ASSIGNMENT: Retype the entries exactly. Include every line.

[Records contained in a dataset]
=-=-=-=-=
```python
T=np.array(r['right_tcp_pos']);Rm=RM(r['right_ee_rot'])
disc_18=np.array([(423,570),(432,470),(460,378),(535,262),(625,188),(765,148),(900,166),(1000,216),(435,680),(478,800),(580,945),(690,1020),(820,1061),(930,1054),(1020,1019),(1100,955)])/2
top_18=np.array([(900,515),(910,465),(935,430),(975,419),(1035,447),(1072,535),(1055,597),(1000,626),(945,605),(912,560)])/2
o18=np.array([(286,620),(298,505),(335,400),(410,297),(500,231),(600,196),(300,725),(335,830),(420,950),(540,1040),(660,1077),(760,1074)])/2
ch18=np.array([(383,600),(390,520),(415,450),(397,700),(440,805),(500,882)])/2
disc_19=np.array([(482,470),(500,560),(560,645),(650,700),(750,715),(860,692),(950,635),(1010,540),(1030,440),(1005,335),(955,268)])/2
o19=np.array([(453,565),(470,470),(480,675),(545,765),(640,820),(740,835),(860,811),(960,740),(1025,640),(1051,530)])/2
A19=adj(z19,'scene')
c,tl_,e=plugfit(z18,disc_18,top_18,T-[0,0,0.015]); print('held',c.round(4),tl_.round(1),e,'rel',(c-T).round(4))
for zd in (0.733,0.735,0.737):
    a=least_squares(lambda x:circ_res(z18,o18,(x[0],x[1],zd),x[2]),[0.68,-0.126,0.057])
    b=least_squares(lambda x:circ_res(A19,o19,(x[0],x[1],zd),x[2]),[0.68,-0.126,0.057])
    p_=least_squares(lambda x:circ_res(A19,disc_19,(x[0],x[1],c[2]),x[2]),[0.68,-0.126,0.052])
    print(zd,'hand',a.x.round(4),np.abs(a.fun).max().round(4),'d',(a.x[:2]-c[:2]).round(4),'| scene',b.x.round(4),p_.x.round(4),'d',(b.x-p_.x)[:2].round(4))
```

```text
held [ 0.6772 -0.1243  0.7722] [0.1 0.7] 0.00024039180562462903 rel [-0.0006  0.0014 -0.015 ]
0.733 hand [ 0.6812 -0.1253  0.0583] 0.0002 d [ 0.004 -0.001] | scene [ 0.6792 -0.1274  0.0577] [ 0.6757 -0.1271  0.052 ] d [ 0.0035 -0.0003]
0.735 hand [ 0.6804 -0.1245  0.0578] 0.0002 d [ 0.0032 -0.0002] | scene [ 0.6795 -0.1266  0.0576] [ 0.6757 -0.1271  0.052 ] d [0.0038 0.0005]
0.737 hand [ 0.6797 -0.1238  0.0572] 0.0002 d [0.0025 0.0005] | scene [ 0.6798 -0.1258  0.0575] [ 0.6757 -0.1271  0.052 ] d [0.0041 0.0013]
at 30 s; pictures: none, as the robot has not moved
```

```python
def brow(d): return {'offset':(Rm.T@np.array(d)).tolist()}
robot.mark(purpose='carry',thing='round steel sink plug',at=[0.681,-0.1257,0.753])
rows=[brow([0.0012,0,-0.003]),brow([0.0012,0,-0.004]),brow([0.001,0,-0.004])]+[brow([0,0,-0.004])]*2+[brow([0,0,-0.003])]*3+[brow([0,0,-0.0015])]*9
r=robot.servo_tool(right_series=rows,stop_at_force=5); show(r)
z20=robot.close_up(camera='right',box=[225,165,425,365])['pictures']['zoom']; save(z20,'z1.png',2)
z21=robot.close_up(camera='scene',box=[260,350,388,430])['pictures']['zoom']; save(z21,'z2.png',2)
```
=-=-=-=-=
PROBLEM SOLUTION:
```python
T=np.array(r['right_tcp_pos']);Rm=RM(r['right_ee_rot'])
disc_18=np.array([(423,570),(432,470),(460,378),(535,262),(625,188),(765,148),(900,166),(1000,216),(435,680),(478,800),(580,945),(690,1020),(820,1061),(930,1054),(1020,1019),(1100,955)])/2
top_18=np.array([(900,515),(910,465),(935,430),(975,419),(1035,447),(1072,535),(1055,597),(1000,626),(945,605),(912,560)])/2
o18=np.array([(286,620),(298,505),(335,400),(410,297),(500,231),(600,196),(300,725),(335,830),(420,950),(540,1040),(660,1077),(760,1074)])/2
ch18=np.array([(383,600),(390,520),(415,450),(397,700),(440,805),(500,882)])/2
disc_19=np.array([(482,470),(500,560),(560,645),(650,700),(750,715),(860,692),(950,635),(1010,540),(1030,440),(1005,335),(955,268)])/2
o19=np.array([(453,565),(470,470),(480,675),(545,765),(640,820),(740,835),(860,811),(960,740),(1025,640),(1051,530)])/2
A19=adj(z19,'scene')
c,tl_,e=plugfit(z18,disc_18,top_18,T-[0,0,0.015]); print('held',c.round(4),tl_.round(1),e,'rel',(c-T).round(4))
for zd in (0.733,0.735,0.737):
    a=least_squares(lambda x:circ_res(z18,o18,(x[0],x[1],zd),x[2]),[0.68,-0.126,0.057])
    b=least_squares(lambda x:circ_res(A19,o19,(x[0],x[1],zd),x[2]),[0.68,-0.126,0.057])
    p_=least_squares(lambda x:circ_res(A19,disc_19,(x[0],x[1],c[2]),x[2]),[0.68,-0.126,0.052])
    print(zd,'hand',a.x.round(4),np.abs(a.fun).max().round(4),'d',(a.x[:2]-c[:2]).round(4),'| scene',b.x.round(4),p_.x.round(4),'d',(b.x-p_.x)[:2].round(4))
```

```text
held [ 0.6772 -0.1243  0.7722] [0.1 0.7] 0.00024039180562462903 rel [-0.0006  0.0014 -0.015 ]
0.733 hand [ 0.6812 -0.1253  0.0583] 0.0002 d [ 0.004 -0.001] | scene [ 0.6792 -0.1274  0.0577] [ 0.6757 -0.1271  0.052 ] d [ 0.0035 -0.0003]
0.735 hand [ 0.6804 -0.1245  0.0578] 0.0002 d [ 0.0032 -0.0002] | scene [ 0.6795 -0.1266  0.0576] [ 0.6757 -0.1271  0.052 ] d [0.0038 0.0005]
0.737 hand [ 0.6797 -0.1238  0.0572] 0.0002 d [0.0025 0.0005] | scene [ 0.6798 -0.1258  0.0575] [ 0.6757 -0.1271  0.052 ] d [0.0041 0.0013]
at 30 s; pictures: none, as the robot has not moved
```

```python
def brow(d): return {'offset':(Rm.T@np.array(d)).tolist()}
robot.mark(purpose='carry',thing='round steel sink plug',at=[0.681,-0.1257,0.753])
rows=[brow([0.0012,0,-0.003]),brow([0.0012,0,-0.004]),brow([0.001,0,-0.004])]+[brow([0,0,-0.004])]*2+[brow([0,0,-0.003])]*3+[brow([0,0,-0.0015])]*9
r=robot.servo_tool(right_series=rows,stop_at_force=5); show(r)
z20=robot.close_up(camera='right',box=[225,165,425,365])['pictures']['zoom']; save(z20,'z1.png',2)
z21=robot.close_up(camera='scene',box=[260,350,388,430])['pictures']['zoom']; save(z21,'z2.png',2)
```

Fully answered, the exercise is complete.